One of the most annoying aspects of going through old photographs is when lack of captioning and a blurry shot give a tantalising glimpse of an interesting story.
In the early 1980s, I visited Perth, Western Australia. In a church, whose name I now can´t remember, there was a brass memorial on the wall. A slide found recently is blurred but the inscription is roughly as follows:
Frank Basil Riley
Born 20 September 1893 at Preston England.
Rhodes Scholar to New College Oxford from High School Perth.
B.A. Oxon 1919 M.A. 1920.
Served 1914-18 in 3rd Bat. Wilts Regt and in captivity in Germany.
In the Education Department, Iraq, and in the service of the Times(?) 1919-1927. Fell victim of an unknown fate at Checkchou(?), China, 23 July, 1927.
Always his friends remember him…(illegible).

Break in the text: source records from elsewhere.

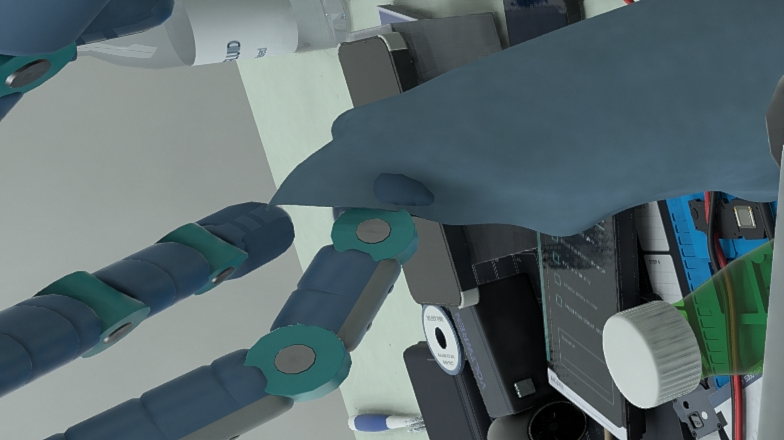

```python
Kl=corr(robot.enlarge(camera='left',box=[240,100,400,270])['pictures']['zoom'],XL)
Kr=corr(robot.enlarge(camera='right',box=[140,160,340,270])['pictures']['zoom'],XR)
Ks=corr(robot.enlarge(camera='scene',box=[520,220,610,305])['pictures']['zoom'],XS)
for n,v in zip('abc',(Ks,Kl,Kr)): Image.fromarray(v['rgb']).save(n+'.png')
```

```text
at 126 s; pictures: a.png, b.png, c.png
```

The year 1927 in China was a tumultuous one with uprising and revolts widespread as the Communists and Nationalists fought for power. In February an uprising in Shanghai was brutally suppressed with heavy Communist losses. Nationalist troops attacked and looted the British and other embassies in Nanjing on March 24. The British responded with a barrage from its ships in the river, said to be to protect the foreign community. On August 1, the Communists attacked and soon took Nanchang – the date later being marked as the birthday of the Red Army. Somewhere in all this Frank Riley was killed.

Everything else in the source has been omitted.